Ich schloß die Tür und ging nach oben. Die Zimmer im Erdgeschoß waren hoch, so gab es zahlreiche und steile Stufen. Im ersten Stock befanden sich zwei Räume, deren Grundriß den beiden Räumen unten entsprach. Man konnte den Entwurf weder einfallsreich noch praktikabel nennen. Ich versuchte es zuerst mit dem vorn gelegenen Raum und ließ mich erneut auf das Geduldsspiel mit den Schlüsseln ein. Das Zimmer war in desolatem Zustand und enthielt nichts außer einer beträchtlichen Menge von Schriftstücken. Sie schienen einmal auf dem nackten Boden gestapelt worden zu sein, aber die Stapel waren schon vor langer Zeit umgestürzt, und auf ihren Bestandteilen hatte sich eine dicke Schicht flockiger, schwarzer Staubpartikel gebildet. Der Schmutz trat hier in jener extremen Erscheinungsform auf, die bereits den Eindruck schmieriger Undurchdringlichkeit erweckt. Die Aussicht, weiter in diesen verwaisten Massen von Schriftrollen und Manuskripten zu stöbern, jagte mir einen Schauer über den Rücken.
Der rückwärtige Raum war ein Schlafzimmer, vermutlich Sallys. Alle Vorhänge waren zugezogen, und ich mußte das Licht einschalten. Man konnte es wahrhaftig, einer abgedroschenen Phrase folgend, als »karg möbliert« bezeichnen; die Möbelstücke stammten aus derselben Periode wie die im Wohnzimmer, waren aber noch dürftiger und von noch spinnenartigerer Erscheinung. Die Übergröße und Überhöhe des Raums, die wuchtige Kranzleiste des Verputzes und die noch wuchtigere Stuckrose in der Mitte der rissigen Decke betonten die Spärlichkeit der anachronistischen Möblierung. Es war jedoch ein modernes, sehr flaches Doppelbett vorhanden, das aussah, als sei es benutzt, aber seit Wochen nicht mehr gemacht worden. Jemand schien ganz plötzlich, als habe der Wecker geklingelt, aufgestanden zu sein. Ich versuchte, eine Schublade des gebrechlichen Toilettentischs aufzuziehen. Sie quietschte und blieb stecken; sie enthielt Unterwäsche von Sally, die einen kläglichen Anblick bot. Die langen Vorhänge waren schwer und dunkelgrün. Es war eine niederschmetternde Untersuchung, aber ich machte weiter.

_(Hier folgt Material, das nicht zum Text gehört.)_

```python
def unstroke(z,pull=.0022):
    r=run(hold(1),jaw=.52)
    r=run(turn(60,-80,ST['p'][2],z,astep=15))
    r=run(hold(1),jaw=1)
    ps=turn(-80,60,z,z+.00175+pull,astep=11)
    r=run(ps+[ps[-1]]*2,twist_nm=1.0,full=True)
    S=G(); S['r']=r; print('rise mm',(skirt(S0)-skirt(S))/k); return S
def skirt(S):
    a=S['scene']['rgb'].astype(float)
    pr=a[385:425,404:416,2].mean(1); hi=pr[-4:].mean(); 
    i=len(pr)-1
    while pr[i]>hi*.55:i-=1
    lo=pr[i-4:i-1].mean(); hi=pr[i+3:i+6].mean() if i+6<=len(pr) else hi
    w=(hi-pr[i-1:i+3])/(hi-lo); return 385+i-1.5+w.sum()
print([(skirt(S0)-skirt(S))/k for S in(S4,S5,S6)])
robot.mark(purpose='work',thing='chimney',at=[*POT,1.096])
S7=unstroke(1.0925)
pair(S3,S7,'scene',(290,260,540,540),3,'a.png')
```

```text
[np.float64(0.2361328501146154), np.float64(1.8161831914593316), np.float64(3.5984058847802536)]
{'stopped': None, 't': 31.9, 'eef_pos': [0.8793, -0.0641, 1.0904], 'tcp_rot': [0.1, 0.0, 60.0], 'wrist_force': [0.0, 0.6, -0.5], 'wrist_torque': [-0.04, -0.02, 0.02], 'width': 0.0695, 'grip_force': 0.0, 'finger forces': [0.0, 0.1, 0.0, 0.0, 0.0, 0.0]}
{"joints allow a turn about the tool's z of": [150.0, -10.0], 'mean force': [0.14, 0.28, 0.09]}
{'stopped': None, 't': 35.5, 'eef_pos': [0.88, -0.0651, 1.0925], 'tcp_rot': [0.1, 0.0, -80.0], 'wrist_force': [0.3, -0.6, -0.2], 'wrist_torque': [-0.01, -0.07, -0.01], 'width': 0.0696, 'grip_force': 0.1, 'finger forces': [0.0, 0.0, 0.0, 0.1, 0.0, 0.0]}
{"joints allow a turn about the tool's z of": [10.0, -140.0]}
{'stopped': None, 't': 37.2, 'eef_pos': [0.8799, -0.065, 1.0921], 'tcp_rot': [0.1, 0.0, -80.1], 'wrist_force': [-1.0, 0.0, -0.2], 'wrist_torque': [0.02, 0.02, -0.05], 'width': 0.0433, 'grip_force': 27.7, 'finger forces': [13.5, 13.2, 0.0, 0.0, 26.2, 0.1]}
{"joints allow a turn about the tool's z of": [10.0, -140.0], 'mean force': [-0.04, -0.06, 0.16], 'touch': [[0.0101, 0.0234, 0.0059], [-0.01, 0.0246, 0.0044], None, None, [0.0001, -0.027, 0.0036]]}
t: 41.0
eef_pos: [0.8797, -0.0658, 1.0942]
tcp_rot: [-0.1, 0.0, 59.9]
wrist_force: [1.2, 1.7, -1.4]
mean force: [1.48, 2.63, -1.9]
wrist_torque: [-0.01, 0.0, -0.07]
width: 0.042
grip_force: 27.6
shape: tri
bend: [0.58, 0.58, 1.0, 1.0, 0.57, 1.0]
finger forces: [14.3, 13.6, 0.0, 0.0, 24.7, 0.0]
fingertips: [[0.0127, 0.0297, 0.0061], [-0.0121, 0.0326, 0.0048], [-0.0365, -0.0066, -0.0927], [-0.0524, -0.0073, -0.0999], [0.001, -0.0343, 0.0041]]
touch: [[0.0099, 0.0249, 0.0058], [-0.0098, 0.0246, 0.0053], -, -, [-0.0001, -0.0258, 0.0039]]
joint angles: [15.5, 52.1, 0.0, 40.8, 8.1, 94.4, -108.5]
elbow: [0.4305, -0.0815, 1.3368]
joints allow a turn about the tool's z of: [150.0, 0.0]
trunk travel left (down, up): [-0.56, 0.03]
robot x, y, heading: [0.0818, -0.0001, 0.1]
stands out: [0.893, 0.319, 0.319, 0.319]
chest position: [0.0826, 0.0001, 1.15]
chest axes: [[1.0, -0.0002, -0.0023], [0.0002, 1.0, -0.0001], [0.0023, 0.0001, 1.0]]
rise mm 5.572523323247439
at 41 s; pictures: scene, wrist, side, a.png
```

Der zweite Stock erweckte den Anschein, als wäre er ursprünglich ein einziger Raum gewesen, zugänglich von einem kleinen Treppenabsatz. Es gab eindeutige Hinweise auf unfachmännisches Werkeln mit dem offensichtlichen Ziel, den riesigen Raum zu unterteilen, um Bad und Toilette samt eigenen Zugang zu schaffen. War das Haus etwa ursprünglich ohne diese unerläßlichen Annehmlichkeiten gebaut worden? Alles schien möglich. Mir fiel der alte Witz von dem Architekten ein, der das Treppenhaus vergessen hatte.